I say to Seamus, 'You know, he's better  these last few months,
more like his old self.'

We're doing 110 on the A12, passing eighteen-wheelers sucking
at us and I'm now absolutely certain that white car up ahead is the
dawn patrol on a late shift. My foot sinks deeper and deeper into the
carpet but we're still doing a ton, and Seamus says, 'He was always
fockin mad, sure, why would he change?'


"There's no answer to that," I think, "fucking mad the pair a them, and
me with this one about to die."


We hit the brakes and shed sixty mph in three seconds, dive into the
roundabout, the Jag squatting hard, squealing gently, squirting fast out of
the exit past the white car, not Old Bill but a new Beemer full of ladies
who lunch, in hats, and Seamus waves.


'He sounds cheerful enough on the phone,' I say.


'Would we shag 'em all if they asked, what?'


'He said he was thinking of going back to work, nothing heavy, maybe
local.'

'I could find him something, sure,' Seamus says, as we pull up outside
Vince's place. His old mum lets us in, kisses all round, tea and hot
toast, and packed lunches for the boys.


"Nothing changes," I think, "Only Vince, every day."


He doesn't say much, never does now, but he looks really well today, eyes
quizzical, and Seamus flirts with Herself, "No, just like old times," I think,
and Vince says, 'Come on, let's be going.'


More kisses and we leave, the three boys, again, and Seamus throws the
keys to Vince, "Jeeezus Fucking Christ," I think, "They are fucking mad."
It's four miles to the port, and Vince drives like a vicar doing his rounds
only slower. Seamus is in the back and I catch them looking at each other in
the mirror, eyebrowing.


We spend the day out on the river, and it's like it used to be, like it was
when Vince and Seamus and me came down here to shoot ships, riding down
from London at five in the morning, death defying, the bikes screaming louder
than us and Vince taking risks you would hardly believe. I looked over at them,
heads together, doing talking about me, nudge, nudge, wink, wink. Fuckers,
if it wasn't for me they'd be dead, nearly.

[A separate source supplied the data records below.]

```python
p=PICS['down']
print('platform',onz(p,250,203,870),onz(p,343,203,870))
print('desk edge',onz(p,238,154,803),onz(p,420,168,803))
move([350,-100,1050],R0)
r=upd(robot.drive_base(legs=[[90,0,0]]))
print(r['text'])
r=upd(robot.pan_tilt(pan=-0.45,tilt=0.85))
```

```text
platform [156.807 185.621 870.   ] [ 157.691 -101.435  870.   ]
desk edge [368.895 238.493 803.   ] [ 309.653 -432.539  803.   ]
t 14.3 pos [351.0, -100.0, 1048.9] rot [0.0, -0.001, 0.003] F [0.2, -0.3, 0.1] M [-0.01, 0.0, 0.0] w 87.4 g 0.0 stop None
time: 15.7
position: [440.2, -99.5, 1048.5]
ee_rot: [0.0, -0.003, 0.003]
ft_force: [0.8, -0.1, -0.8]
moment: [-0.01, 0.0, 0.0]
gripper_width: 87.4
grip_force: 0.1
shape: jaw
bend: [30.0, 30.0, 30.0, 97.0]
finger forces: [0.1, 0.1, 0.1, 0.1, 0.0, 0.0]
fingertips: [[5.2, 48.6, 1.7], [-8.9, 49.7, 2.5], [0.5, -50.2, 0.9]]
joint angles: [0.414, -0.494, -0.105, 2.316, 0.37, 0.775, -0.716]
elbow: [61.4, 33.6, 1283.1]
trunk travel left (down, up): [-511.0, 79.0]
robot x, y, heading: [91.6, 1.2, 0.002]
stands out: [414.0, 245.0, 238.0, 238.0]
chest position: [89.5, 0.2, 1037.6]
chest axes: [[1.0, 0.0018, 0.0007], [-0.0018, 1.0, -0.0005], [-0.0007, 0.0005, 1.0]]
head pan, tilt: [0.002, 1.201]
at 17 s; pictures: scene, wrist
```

They were fast. Oh, I could ride, don't get me wrong, but I'm sane. We'd ride
out to the coast maybe, early start, and they'd be 3,4,5 miles ahead of me most
of the time. I'd catch up at cafes and they'd be downing the last of their drinks,
coincidentally, just as I rode in. They'd wait for me, checking watches and when
I finished we'd mount up and they'd loiter so I'd take off first into the traffic.
Yeah, you know it, couple of miles and I'd clock them in my mirrors, flashing.
They never just overtook me. Opportunities would go by and they'd be there,
in line, in my mirrors. Ahead would appear a ten year old Sierra in the outside
lane doing exactly 70. I don't have to tell you, do I?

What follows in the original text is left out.